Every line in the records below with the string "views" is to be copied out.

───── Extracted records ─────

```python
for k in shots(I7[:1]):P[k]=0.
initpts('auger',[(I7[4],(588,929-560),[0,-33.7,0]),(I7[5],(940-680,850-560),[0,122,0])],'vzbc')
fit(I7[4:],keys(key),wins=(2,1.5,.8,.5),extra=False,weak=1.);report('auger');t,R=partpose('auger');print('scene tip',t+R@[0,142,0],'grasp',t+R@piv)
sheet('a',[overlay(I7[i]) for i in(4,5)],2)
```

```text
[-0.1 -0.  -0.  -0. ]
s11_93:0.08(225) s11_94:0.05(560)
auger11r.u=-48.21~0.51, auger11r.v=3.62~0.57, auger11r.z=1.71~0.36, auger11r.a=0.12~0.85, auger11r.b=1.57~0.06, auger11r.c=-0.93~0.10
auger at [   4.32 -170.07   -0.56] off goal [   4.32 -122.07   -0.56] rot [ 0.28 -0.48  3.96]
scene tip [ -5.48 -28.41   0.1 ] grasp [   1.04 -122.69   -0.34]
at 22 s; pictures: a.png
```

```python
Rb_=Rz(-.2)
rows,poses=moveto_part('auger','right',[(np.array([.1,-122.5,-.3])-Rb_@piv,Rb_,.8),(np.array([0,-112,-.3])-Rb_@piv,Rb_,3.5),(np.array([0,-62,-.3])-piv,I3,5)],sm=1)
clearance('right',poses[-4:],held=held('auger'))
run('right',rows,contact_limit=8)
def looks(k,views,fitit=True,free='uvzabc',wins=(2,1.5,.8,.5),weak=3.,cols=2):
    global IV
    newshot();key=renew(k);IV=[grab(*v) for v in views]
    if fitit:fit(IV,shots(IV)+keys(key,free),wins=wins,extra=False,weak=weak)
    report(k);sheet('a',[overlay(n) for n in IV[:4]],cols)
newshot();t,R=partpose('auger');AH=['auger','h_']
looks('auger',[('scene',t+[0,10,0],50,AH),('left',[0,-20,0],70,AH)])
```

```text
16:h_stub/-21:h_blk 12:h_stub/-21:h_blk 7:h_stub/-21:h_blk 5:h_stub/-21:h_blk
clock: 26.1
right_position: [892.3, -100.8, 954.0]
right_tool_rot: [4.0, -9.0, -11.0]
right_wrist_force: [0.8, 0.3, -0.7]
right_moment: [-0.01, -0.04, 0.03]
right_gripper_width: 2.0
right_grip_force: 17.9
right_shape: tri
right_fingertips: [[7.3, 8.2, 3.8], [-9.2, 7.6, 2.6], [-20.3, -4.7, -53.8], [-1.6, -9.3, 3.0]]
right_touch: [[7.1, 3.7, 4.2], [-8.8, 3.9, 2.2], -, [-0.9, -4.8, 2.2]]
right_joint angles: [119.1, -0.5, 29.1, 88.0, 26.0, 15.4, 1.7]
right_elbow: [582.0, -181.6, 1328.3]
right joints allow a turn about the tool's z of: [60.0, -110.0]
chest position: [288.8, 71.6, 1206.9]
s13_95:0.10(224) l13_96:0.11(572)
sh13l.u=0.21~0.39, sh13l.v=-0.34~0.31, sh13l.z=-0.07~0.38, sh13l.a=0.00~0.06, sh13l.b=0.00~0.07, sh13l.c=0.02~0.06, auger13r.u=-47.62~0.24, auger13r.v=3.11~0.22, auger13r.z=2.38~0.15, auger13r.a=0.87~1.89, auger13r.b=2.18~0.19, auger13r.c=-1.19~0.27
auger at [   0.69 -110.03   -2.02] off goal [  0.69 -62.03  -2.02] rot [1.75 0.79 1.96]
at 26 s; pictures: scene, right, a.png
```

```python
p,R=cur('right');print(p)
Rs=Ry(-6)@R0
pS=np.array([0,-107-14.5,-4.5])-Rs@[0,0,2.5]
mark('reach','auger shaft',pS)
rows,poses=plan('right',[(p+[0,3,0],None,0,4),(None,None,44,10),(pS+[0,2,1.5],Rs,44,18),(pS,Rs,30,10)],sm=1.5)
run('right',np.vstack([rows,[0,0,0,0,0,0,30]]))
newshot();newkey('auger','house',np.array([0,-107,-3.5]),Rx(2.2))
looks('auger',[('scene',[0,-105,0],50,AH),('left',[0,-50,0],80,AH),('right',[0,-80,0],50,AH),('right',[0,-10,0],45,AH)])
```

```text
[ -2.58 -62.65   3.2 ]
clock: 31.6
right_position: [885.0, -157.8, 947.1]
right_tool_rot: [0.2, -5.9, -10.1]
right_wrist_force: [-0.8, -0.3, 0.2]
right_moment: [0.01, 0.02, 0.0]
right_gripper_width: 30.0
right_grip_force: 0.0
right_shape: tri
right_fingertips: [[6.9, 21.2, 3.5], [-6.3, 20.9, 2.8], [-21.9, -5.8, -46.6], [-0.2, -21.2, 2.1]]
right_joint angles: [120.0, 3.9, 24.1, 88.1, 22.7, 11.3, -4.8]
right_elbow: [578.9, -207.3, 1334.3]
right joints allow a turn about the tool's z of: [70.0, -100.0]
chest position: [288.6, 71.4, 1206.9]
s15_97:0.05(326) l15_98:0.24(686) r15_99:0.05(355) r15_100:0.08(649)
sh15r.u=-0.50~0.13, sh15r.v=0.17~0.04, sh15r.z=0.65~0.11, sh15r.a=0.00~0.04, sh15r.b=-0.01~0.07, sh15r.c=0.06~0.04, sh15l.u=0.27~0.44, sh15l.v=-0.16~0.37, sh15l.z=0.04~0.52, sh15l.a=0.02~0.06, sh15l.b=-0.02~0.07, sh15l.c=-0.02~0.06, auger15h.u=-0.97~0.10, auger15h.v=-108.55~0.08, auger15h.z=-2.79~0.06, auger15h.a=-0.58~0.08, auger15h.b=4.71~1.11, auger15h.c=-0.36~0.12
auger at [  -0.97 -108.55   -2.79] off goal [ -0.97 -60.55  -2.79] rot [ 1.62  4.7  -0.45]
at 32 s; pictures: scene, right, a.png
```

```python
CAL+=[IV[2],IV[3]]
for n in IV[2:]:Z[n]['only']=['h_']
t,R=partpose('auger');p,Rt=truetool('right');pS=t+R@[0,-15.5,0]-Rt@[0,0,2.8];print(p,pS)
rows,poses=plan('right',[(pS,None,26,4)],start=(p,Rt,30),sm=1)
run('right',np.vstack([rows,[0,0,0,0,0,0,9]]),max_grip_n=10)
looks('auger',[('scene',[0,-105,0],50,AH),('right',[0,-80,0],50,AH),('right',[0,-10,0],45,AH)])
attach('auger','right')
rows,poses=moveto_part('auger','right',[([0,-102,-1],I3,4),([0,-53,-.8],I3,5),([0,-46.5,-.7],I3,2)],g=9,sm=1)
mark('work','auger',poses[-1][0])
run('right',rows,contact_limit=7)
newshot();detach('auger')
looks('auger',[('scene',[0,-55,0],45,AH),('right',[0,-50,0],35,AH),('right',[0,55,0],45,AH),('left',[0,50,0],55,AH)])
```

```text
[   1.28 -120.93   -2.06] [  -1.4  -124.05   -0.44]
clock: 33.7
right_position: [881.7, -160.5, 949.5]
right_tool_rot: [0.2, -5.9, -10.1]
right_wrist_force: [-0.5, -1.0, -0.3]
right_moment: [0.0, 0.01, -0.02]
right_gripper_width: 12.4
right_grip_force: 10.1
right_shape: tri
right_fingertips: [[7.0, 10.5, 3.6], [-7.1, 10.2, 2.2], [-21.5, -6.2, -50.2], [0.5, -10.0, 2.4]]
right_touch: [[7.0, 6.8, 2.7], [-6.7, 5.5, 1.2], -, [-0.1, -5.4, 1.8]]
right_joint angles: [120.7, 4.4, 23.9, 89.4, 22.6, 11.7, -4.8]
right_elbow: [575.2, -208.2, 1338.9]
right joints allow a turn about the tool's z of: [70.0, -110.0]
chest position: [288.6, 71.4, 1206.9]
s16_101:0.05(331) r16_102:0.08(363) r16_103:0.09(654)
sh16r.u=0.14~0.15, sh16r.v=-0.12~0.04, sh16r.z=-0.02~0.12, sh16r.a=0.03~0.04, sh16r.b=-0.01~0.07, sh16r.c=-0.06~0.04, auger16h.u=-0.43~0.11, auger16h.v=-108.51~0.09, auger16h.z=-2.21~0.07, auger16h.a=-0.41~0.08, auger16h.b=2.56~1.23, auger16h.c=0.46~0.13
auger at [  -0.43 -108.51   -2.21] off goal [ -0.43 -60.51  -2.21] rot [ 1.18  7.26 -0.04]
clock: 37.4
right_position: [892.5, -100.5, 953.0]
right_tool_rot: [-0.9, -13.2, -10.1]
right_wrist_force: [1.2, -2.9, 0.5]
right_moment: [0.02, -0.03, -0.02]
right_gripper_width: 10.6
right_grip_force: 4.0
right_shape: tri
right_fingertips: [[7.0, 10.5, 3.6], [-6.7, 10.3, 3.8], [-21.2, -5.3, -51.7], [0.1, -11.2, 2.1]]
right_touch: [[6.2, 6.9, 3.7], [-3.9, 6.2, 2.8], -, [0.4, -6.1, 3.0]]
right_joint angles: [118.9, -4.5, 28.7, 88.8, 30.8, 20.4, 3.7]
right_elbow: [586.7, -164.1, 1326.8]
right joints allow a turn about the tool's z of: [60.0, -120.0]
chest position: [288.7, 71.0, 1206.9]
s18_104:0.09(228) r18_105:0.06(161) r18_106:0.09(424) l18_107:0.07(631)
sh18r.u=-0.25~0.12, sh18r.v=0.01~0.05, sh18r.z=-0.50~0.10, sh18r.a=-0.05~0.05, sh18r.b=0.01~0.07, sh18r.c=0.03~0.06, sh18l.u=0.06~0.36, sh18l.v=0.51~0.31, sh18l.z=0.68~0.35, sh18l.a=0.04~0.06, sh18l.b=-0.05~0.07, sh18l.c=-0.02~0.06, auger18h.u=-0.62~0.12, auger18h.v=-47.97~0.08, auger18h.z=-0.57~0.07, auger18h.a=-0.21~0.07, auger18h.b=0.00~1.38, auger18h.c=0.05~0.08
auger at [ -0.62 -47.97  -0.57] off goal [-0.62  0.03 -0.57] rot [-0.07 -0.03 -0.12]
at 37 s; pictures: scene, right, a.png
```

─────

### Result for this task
def looks(k,views,fitit=True,free='uvzabc',wins=(2,1.5,.8,.5),weak=3.,cols=2):
    newshot();key=renew(k);IV=[grab(*v) for v in views]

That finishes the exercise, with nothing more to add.